The addition of the limit $f(x) \rightarrow 0$ for $x \rightarrow \infty$ makes it only slightly more complicated, because we could take the following function $$ f(x)=g(x) e^{-\gamma x} + c $$ for any function $g(x)$ that has period 1, i.e., $g(x+1)=g(x)$ and any constant $c$. Inserting this into the required functional relation gives $$ \left(g(x) e^{-\gamma x} + c \right) + \left(g(x+3) e^{-\gamma (x+3)} + c \right) = 2 \left(g(x+10) e^{-\gamma (x+10)} + c \right) $$ which can be rearranged to yield: $$ g(x) e^{-\gamma x} \left(1 + e^{-3\gamma} - 2 e^{-10\gamma} \right)=0 $$ From this it follows that if we take $\gamma\approx 0.180107$ so that the last factor is zero, we always have a correct function that decays to 0 in the limit $x \rightarrow \infty$. The constant $c$ and periodic function $g(x)$ can be chosen such as to fulfill various other constraints such as $f(0)=-1$.
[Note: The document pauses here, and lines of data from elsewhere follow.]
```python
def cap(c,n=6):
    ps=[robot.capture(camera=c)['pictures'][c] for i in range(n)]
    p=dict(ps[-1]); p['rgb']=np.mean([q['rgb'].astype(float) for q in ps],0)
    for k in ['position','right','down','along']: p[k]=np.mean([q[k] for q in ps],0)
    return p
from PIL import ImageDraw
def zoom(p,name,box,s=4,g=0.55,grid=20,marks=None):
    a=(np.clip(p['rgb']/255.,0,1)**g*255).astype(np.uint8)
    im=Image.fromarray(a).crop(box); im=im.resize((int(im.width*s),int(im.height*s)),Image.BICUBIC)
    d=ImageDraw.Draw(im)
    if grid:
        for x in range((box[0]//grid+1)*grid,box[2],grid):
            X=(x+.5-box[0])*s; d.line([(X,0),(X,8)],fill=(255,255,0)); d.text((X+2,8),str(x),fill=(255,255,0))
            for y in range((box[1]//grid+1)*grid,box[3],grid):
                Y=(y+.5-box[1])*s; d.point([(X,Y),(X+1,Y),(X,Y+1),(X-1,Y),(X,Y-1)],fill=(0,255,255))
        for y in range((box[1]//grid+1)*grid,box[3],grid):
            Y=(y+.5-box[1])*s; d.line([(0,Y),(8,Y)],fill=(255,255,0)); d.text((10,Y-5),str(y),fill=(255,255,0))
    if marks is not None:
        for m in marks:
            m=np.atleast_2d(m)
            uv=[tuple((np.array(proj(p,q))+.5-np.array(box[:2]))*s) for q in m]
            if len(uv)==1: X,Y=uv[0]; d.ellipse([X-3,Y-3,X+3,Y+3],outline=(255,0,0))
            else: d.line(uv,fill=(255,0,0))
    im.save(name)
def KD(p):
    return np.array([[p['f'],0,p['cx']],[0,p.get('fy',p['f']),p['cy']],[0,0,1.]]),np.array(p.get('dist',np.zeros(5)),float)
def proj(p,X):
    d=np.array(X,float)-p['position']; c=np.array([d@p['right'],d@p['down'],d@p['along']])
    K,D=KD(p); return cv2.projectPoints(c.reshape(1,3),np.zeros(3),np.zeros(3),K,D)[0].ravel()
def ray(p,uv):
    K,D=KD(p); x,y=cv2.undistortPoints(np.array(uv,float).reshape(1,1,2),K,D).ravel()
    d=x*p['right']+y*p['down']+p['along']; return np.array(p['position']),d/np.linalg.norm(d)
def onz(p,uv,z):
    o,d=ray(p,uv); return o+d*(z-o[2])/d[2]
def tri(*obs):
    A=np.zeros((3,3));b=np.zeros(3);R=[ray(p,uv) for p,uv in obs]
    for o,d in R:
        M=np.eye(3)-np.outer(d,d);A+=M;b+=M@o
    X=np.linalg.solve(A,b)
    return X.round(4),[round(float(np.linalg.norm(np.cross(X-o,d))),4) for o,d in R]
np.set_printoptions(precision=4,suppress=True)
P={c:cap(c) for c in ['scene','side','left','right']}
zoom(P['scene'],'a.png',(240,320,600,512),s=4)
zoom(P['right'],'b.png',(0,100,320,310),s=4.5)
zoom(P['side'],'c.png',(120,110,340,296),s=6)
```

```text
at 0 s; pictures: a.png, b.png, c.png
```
A particular and simple family of examples would be $f(x) = -\cos(2 k \pi x) e^{-\gamma x}$ for any integer $k$. This family of functions is also continuous, differentiable, etc. and satisfies all the constraints.
In fact "all" solutions can be found by realising that the functional equation is actually a recurrence relations of 10th order and that we only need to find all the roots of the characteristic equation is given by $$ x^{10} - 2 x^3 + 1 = 0 $$ which has two real roots, $x=1$ and $x=e^{-\gamma}\approx 0.835181$, and 4 pairs of complex conjugated roots. This means that solutions need not even be continuous at any point, and can be both converging, diverging and combinations thereof.
Each pair of roots gives rise to solutions of the form $$ \cos(\alpha x + \delta) e^{-\beta x} $$ where $\delta$ is an arbitrary shift and $\alpha,\beta$ are fixed by the real and imaginary parts of the complex roots. One of the 4 sets results in $\alpha \approx 2.11591$ and $\beta \approx 0.249421$. This means that it decays faster than the real root of the characteristic equations for which we had found $\gamma \approx 0.180107$. As a results we can construct solutions $$ f(x) = \left[-1 - \epsilon \cos(\delta)\right] e^{-\gamma x} + \epsilon \cos(\alpha x + \delta) e^{-\beta x} $$ which for sufficiently small values of $\epsilon$ will form a whole family of continuous, strictly monotonic increasing functions that satisfy all the constraints.